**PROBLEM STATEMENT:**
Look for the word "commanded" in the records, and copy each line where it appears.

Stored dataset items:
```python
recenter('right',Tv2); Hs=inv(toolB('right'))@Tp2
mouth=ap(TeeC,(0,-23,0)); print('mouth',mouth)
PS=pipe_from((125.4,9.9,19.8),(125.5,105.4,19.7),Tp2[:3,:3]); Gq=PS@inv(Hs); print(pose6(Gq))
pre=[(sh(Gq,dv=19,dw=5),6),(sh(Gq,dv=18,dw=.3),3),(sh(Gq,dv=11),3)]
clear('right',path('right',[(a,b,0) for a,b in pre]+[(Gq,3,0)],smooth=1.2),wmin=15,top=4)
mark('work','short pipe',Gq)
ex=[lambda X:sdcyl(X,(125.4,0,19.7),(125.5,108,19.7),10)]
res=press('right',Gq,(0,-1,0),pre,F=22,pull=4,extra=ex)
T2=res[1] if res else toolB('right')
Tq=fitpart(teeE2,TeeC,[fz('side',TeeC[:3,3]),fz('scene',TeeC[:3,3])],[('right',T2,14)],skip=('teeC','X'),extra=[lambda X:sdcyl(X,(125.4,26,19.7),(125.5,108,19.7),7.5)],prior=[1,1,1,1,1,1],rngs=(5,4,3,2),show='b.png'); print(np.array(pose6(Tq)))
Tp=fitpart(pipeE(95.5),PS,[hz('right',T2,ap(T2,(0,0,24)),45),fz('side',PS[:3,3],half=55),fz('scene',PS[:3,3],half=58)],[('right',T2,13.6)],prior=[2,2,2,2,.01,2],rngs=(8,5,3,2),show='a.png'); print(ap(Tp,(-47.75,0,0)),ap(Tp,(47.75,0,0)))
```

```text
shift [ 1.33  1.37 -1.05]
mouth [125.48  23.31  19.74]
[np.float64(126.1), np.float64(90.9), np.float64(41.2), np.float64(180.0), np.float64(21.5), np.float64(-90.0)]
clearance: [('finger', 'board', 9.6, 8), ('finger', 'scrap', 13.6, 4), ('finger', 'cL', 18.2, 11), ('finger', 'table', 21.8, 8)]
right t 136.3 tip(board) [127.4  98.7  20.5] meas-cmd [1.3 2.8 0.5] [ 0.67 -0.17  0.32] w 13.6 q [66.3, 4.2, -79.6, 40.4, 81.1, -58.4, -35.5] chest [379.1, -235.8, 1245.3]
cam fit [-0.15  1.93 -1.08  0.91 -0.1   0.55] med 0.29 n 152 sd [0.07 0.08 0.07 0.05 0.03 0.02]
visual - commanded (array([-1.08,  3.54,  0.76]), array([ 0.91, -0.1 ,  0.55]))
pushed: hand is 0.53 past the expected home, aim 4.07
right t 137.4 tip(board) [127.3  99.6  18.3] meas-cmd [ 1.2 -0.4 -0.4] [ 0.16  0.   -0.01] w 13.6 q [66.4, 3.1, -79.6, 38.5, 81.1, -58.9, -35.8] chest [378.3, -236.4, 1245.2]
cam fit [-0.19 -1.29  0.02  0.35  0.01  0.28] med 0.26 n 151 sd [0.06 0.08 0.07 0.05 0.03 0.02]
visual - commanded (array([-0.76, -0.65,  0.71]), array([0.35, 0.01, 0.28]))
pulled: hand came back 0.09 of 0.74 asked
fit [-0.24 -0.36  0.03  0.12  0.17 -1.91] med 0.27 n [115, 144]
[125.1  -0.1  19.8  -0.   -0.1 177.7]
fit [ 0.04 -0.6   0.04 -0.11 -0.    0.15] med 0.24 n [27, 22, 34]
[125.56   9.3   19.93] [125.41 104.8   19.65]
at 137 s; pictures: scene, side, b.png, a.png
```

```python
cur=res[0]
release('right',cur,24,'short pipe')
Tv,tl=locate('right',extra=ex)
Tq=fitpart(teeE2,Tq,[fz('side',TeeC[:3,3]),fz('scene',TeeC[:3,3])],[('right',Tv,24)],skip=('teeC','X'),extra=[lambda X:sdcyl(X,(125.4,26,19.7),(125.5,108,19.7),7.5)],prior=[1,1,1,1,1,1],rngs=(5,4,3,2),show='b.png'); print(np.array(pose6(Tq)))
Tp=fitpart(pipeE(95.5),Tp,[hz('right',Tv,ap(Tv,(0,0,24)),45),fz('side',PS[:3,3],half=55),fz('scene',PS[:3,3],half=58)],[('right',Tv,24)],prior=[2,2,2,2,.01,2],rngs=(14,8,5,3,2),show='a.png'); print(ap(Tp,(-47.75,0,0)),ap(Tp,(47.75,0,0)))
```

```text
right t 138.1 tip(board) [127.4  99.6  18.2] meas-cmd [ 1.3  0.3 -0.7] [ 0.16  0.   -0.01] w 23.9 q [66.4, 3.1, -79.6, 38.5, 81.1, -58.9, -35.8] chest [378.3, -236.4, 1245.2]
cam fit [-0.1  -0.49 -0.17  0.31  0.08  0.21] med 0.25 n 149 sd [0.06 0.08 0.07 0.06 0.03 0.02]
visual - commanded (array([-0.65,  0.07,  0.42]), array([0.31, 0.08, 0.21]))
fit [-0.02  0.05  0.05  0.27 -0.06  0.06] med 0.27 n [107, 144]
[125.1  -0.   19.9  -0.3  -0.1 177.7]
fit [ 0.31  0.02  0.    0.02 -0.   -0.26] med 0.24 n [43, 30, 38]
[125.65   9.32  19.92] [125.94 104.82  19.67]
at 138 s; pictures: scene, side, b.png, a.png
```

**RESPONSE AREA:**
visual - commanded (array([-1.08,  3.54,  0.76]), array([ 0.91, -0.1 ,  0.55]))
visual - commanded (array([-0.76, -0.65,  0.71]), array([0.35, 0.01, 0.28]))
visual - commanded (array([-0.65,  0.07,  0.42]), array([0.31, 0.08, 0.21]))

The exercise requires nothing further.